For a brief time last night, Barack Obama was just another Democratic presidential candidate, one of eight to be precise. The same was true of Hillary Clinton. They were on stage with all the other Democrats seeking the White House. It was their first debate, a moment when the leading candidates stayed polite and the other candidates saw opportunities. Here's NPR national political correspondent Mara Liasson.

MARA LIASSON: Just hours after the Senate passed legislation setting a deadline for pulling U.S. troops out of Iraq, the eight declared Democratic presidential candidates appeared at South Carolina State University and attacked President Bush for promising to veto the bill. Here's Illinois Senator Barack Obama.

Senator BARACK OBAMA (Democrat, Illinois; Democratic Presidential Candidate): I'm proud that I oppose this war from the start because I thought that it would lead to the disastrous conditions that we've seen on the ground in Iraq. But look, we are one vote away. We are one signature away, or 16 votes away - from ending this war. One signature away.

LIASSON: Obama and his main rival in the race Senator Hillary Clinton decided not to criticize each other instead they went out of their way to be polite and differential.

Senator HILLARY CLINTON (Democrat, New York; Democratic Presidential Candidate): Well, I think that what Barack said is right. I mean, part of our challenge is to put together the political support throughout the country, particularly within the Republican Party, to join with us to bring an end to this war.

LIASSON: Before the debate began, Obama dropped in on Clinton's green room, as she was getting ready. His aides said it was a friendly gesture to set the tone for their interaction during this mostly low-key encounter.

Sen. OBAMA: As Hillary mentioned earlier, this is going to be a change election. People are hungry for change. And the question is, who is going to be the most affective agent for change and...

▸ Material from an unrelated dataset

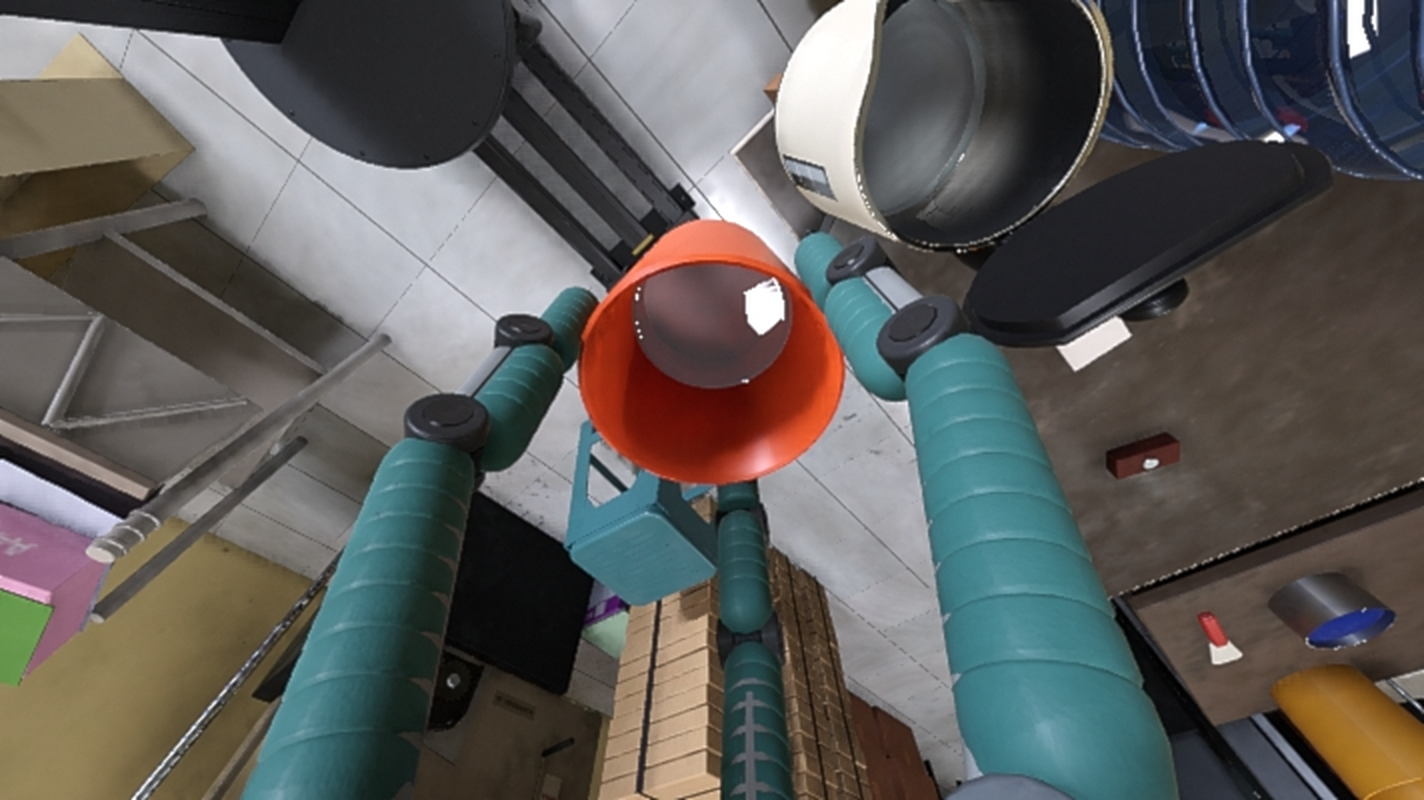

LIASSON: Some of the other candidates who don't get as much attention as Obama and Clinton were less reluctant to criticize. Ohio Congressman Dennis Kucinich attacked his fellow Democratic members of Congress for continuing to finance the war.

Representative DENNIS KUCINICH (Democrat, Ohio): I think it's inconsistent to tell the American people that you oppose the war and yet you continue to vote to fund the war, because every time you vote to fund the war, you're reauthorizing the war all over again.

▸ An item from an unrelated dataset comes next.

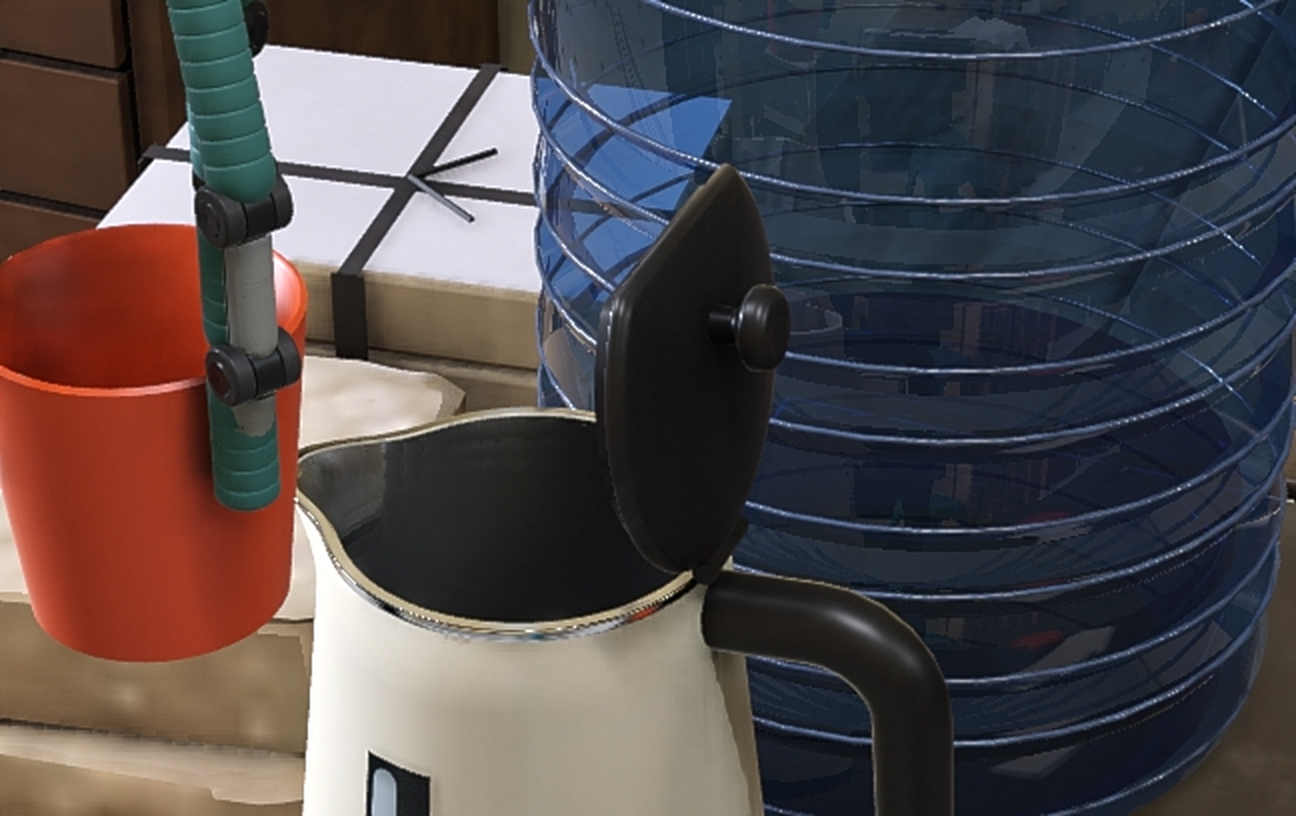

LIASSON: And New Mexico Governor Bill Richardson tried to differentiate himself from the rest of the pack on gun control. He has the highest rating from the National Rifle Association of any presidential candidate this year.

Governor BILL RICHARDSON (Democrat, New Mexico; Democratic Presidential Candidate): I'm a Westerner. I'm a governor of New Mexico. The Second Amendment is precious in the West. But I want to just state for the record - a vast, vast majority of gun owners are law abiding.

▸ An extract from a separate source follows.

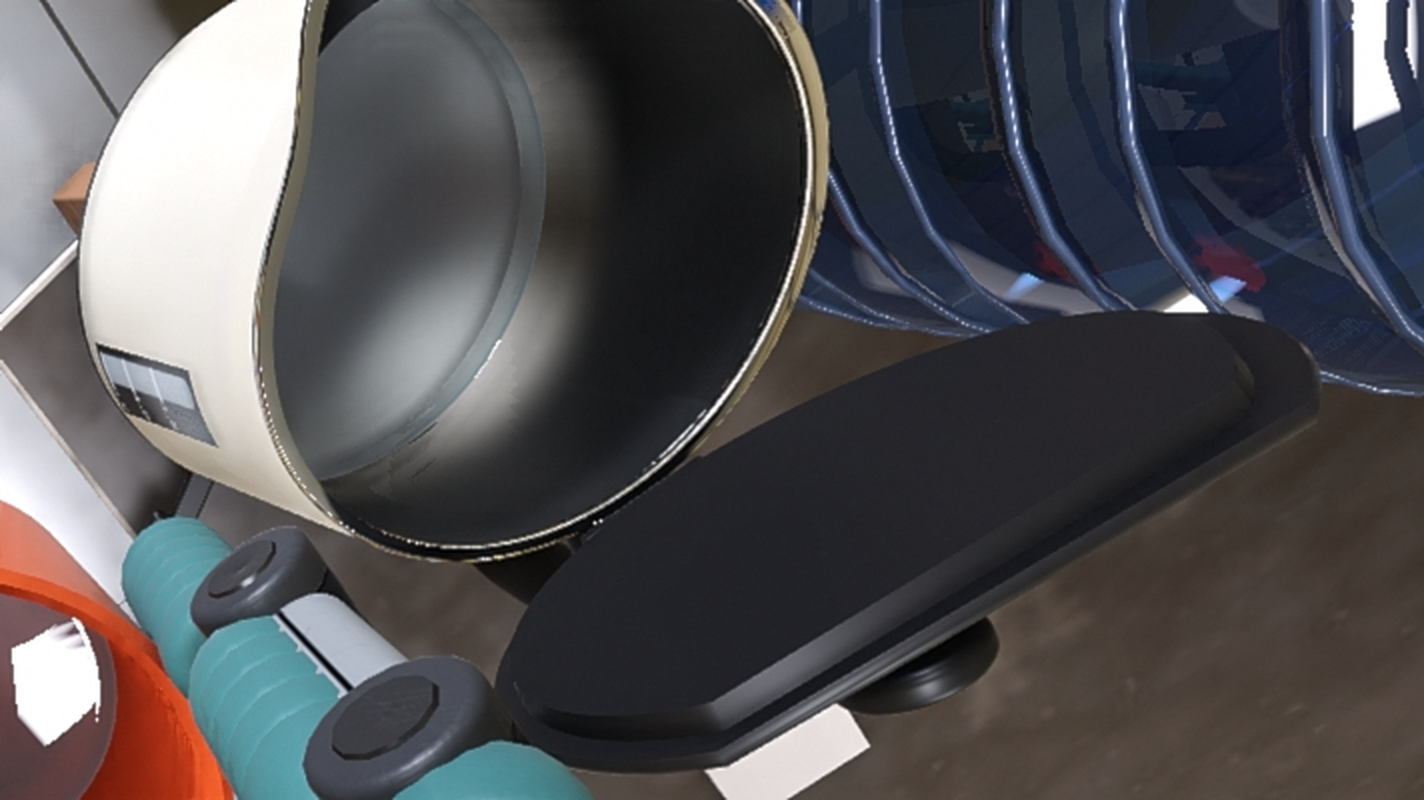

LIASSON: While the Democratic candidates are clearly focused on the upcoming primaries, Clinton in particular appeared to also be focused on a potential general election strategy. When asked what she would do if al-Qaida attacked American cities, she gave an answer that was meant to showcase her ability to be commander in chief.

Sen. CLINTON: I think a president must move as swiftly as is prudent to retaliate. If we are attacked and we can determine who is behind that attack, and if there were nation that supported or gave material aid to those who attacked us, I believe we should quickly respond. Now that doesn't mean we go looking for other fights.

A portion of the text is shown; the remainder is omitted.